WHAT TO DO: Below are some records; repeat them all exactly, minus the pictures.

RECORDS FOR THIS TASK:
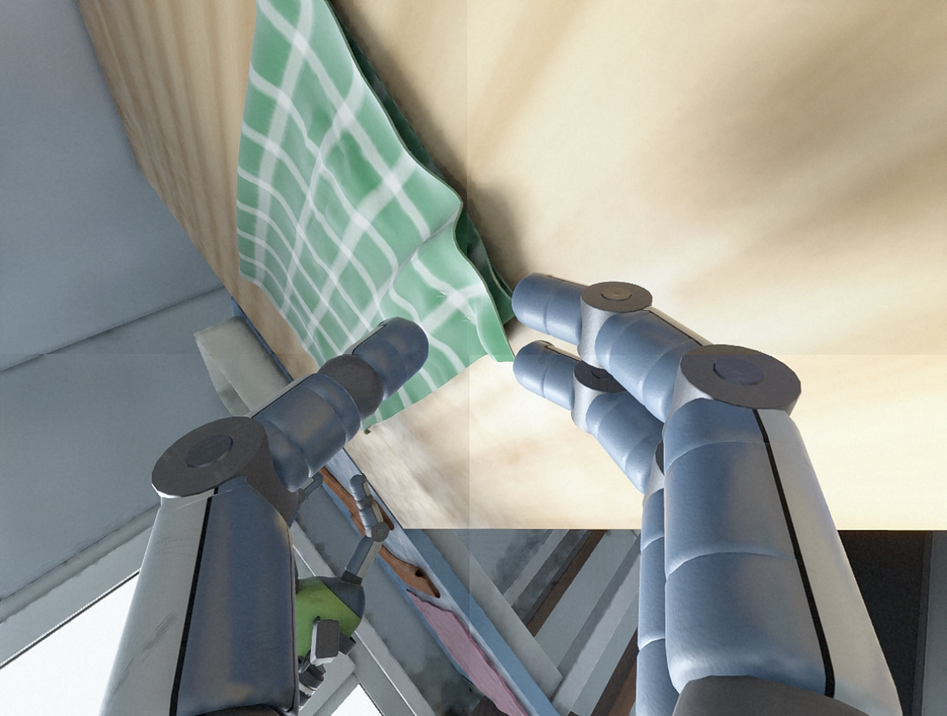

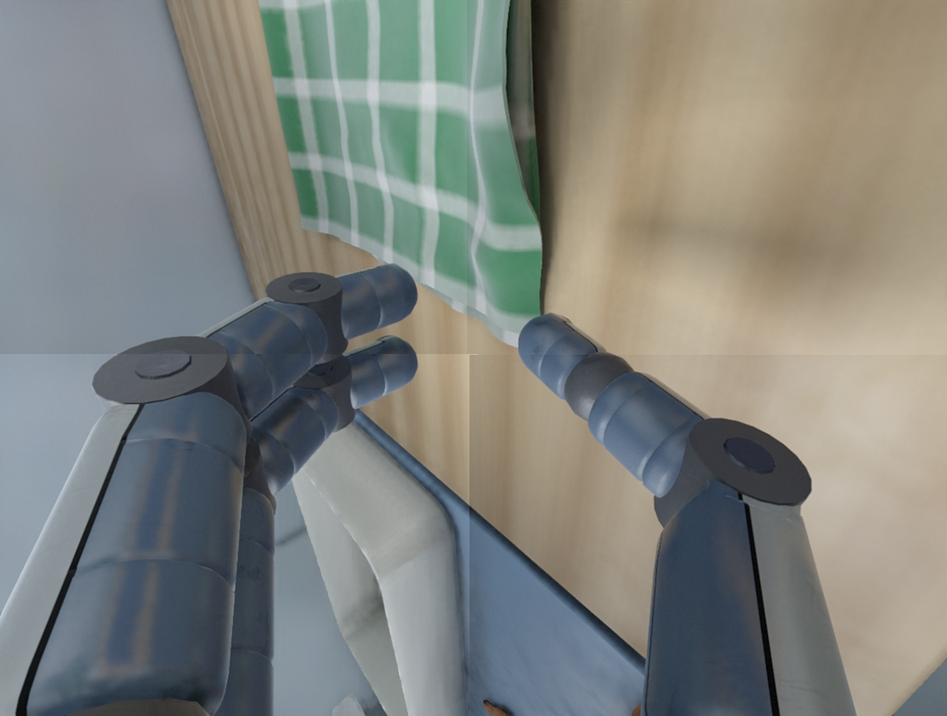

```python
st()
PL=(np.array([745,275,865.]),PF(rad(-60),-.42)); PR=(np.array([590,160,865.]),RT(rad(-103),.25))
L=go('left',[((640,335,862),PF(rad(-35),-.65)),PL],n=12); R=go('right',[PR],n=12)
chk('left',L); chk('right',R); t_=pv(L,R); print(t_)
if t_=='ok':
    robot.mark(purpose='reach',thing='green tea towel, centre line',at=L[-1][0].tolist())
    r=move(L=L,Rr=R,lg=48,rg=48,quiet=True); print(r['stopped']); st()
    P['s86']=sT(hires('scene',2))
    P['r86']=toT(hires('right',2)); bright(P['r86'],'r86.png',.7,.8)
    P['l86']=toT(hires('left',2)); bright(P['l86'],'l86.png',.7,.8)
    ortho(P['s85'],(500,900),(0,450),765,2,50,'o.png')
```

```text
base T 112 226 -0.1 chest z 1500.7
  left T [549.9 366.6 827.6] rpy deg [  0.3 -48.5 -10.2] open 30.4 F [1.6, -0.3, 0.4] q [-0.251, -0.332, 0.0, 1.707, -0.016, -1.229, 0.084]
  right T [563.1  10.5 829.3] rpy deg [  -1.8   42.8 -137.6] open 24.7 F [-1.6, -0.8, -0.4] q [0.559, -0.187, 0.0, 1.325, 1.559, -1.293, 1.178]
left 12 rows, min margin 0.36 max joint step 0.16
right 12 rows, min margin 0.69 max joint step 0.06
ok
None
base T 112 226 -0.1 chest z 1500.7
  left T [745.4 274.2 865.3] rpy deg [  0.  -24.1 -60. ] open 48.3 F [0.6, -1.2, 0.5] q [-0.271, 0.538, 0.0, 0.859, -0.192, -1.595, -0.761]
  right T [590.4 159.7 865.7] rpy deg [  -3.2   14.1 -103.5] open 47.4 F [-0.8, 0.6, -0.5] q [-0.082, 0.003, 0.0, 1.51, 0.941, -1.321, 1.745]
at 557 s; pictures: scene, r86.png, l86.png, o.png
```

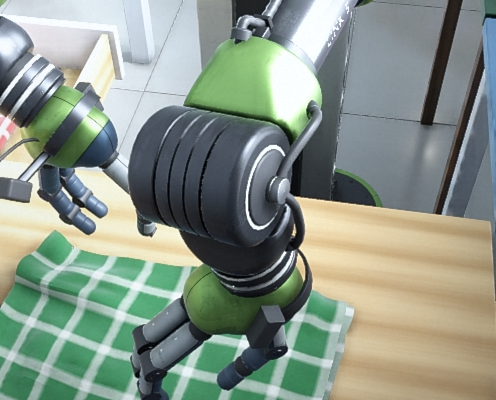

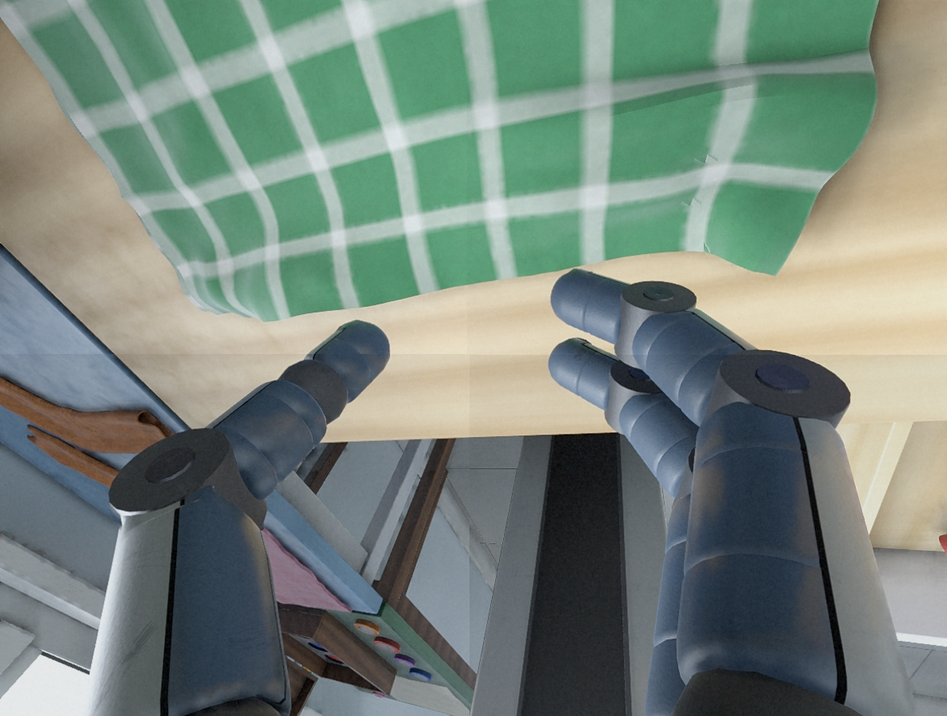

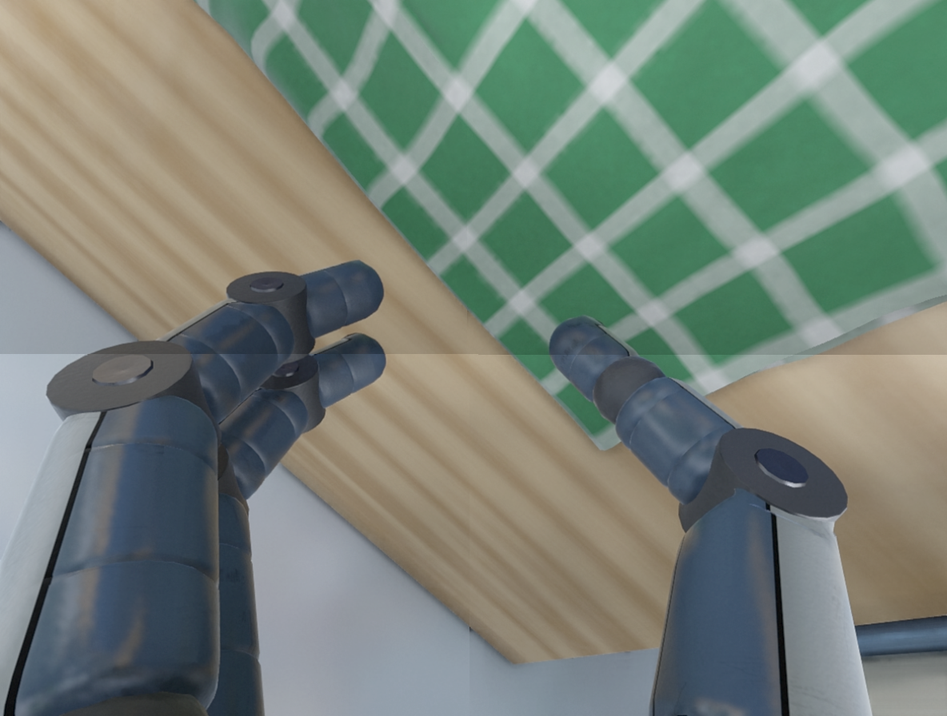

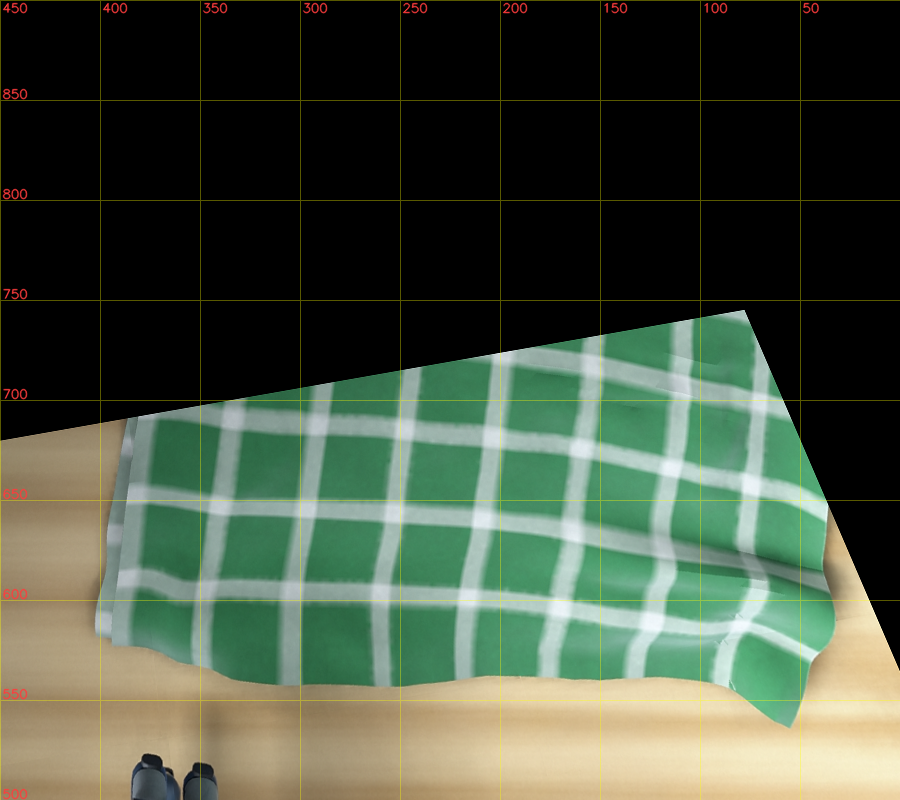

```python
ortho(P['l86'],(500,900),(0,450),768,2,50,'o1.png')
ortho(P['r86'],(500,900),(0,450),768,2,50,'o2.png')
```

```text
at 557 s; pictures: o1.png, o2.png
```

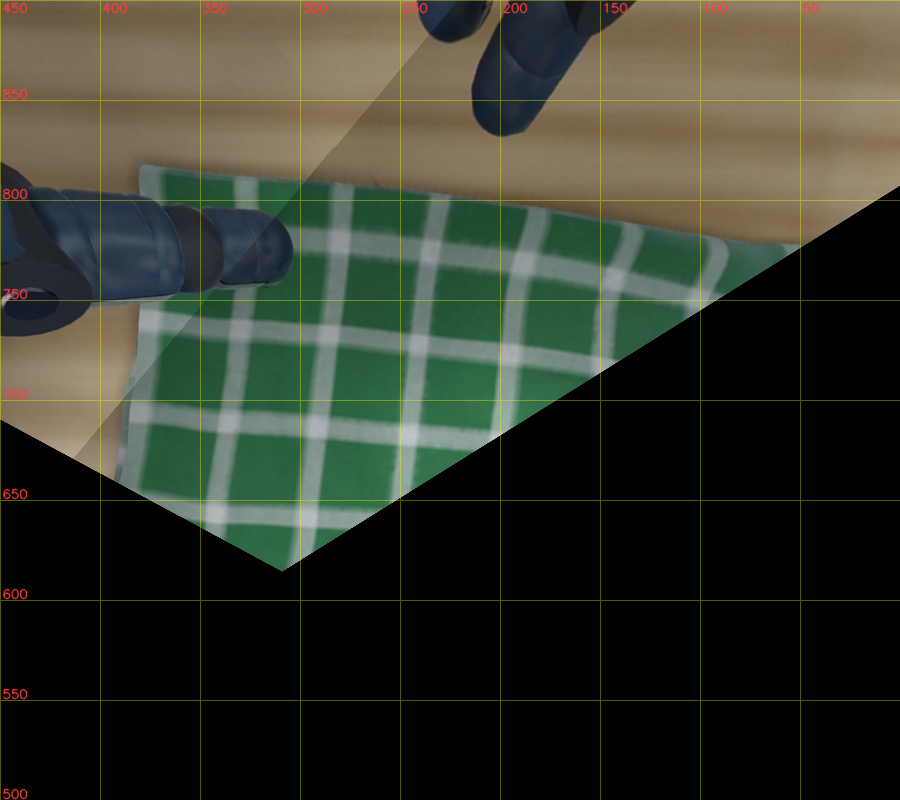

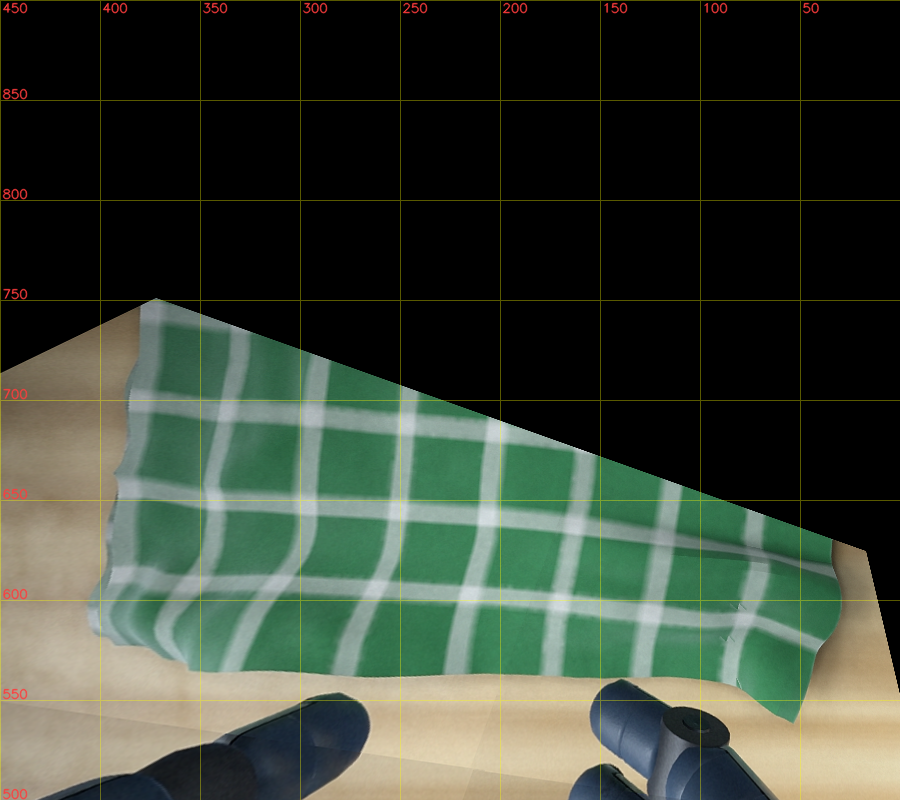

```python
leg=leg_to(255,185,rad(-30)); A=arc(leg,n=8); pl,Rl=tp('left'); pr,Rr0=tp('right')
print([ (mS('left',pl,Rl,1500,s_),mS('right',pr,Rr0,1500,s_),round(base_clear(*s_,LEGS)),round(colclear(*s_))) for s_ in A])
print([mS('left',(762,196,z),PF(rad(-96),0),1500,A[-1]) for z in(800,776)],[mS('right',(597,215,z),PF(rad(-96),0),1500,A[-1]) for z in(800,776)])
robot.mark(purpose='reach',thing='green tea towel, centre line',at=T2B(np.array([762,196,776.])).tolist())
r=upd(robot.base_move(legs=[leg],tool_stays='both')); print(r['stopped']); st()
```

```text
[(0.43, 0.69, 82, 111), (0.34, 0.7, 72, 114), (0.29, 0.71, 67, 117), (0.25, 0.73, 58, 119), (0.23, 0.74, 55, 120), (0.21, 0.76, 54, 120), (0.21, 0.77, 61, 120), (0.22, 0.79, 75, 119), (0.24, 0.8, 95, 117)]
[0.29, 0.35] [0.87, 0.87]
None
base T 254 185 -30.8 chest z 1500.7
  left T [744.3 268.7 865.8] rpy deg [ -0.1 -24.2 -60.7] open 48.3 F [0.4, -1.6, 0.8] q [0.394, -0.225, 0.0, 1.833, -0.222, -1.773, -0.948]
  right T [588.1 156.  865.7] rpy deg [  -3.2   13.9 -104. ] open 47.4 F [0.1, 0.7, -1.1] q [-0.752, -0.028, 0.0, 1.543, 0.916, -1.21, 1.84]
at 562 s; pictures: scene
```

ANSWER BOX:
```python
st()
PL=(np.array([745,275,865.]),PF(rad(-60),-.42)); PR=(np.array([590,160,865.]),RT(rad(-103),.25))
L=go('left',[((640,335,862),PF(rad(-35),-.65)),PL],n=12); R=go('right',[PR],n=12)
chk('left',L); chk('right',R); t_=pv(L,R); print(t_)
if t_=='ok':
    robot.mark(purpose='reach',thing='green tea towel, centre line',at=L[-1][0].tolist())
    r=move(L=L,Rr=R,lg=48,rg=48,quiet=True); print(r['stopped']); st()
    P['s86']=sT(hires('scene',2))
    P['r86']=toT(hires('right',2)); bright(P['r86'],'r86.png',.7,.8)
    P['l86']=toT(hires('left',2)); bright(P['l86'],'l86.png',.7,.8)
    ortho(P['s85'],(500,900),(0,450),765,2,50,'o.png')
```

```text
base T 112 226 -0.1 chest z 1500.7
  left T [549.9 366.6 827.6] rpy deg [  0.3 -48.5 -10.2] open 30.4 F [1.6, -0.3, 0.4] q [-0.251, -0.332, 0.0, 1.707, -0.016, -1.229, 0.084]
  right T [563.1  10.5 829.3] rpy deg [  -1.8   42.8 -137.6] open 24.7 F [-1.6, -0.8, -0.4] q [0.559, -0.187, 0.0, 1.325, 1.559, -1.293, 1.178]
left 12 rows, min margin 0.36 max joint step 0.16
right 12 rows, min margin 0.69 max joint step 0.06
ok
None
base T 112 226 -0.1 chest z 1500.7
  left T [745.4 274.2 865.3] rpy deg [  0.  -24.1 -60. ] open 48.3 F [0.6, -1.2, 0.5] q [-0.271, 0.538, 0.0, 0.859, -0.192, -1.595, -0.761]
  right T [590.4 159.7 865.7] rpy deg [  -3.2   14.1 -103.5] open 47.4 F [-0.8, 0.6, -0.5] q [-0.082, 0.003, 0.0, 1.51, 0.941, -1.321, 1.745]
at 557 s; pictures: scene, r86.png, l86.png, o.png
```





```python
ortho(P['l86'],(500,900),(0,450),768,2,50,'o1.png')
ortho(P['r86'],(500,900),(0,450),768,2,50,'o2.png')
```

```text
at 557 s; pictures: o1.png, o2.png
```



```python
leg=leg_to(255,185,rad(-30)); A=arc(leg,n=8); pl,Rl=tp('left'); pr,Rr0=tp('right')
print([ (mS('left',pl,Rl,1500,s_),mS('right',pr,Rr0,1500,s_),round(base_clear(*s_,LEGS)),round(colclear(*s_))) for s_ in A])
print([mS('left',(762,196,z),PF(rad(-96),0),1500,A[-1]) for z in(800,776)],[mS('right',(597,215,z),PF(rad(-96),0),1500,A[-1]) for z in(800,776)])
robot.mark(purpose='reach',thing='green tea towel, centre line',at=T2B(np.array([762,196,776.])).tolist())
r=upd(robot.base_move(legs=[leg],tool_stays='both')); print(r['stopped']); st()
```

```text
[(0.43, 0.69, 82, 111), (0.34, 0.7, 72, 114), (0.29, 0.71, 67, 117), (0.25, 0.73, 58, 119), (0.23, 0.74, 55, 120), (0.21, 0.76, 54, 120), (0.21, 0.77, 61, 120), (0.22, 0.79, 75, 119), (0.24, 0.8, 95, 117)]
[0.29, 0.35] [0.87, 0.87]
None
base T 254 185 -30.8 chest z 1500.7
  left T [744.3 268.7 865.8] rpy deg [ -0.1 -24.2 -60.7] open 48.3 F [0.4, -1.6, 0.8] q [0.394, -0.225, 0.0, 1.833, -0.222, -1.773, -0.948]
  right T [588.1 156.  865.7] rpy deg [  -3.2   13.9 -104. ] open 47.4 F [0.1, 0.7, -1.1] q [-0.752, -0.028, 0.0, 1.543, 0.916, -1.21, 1.84]
at 562 s; pictures: scene
```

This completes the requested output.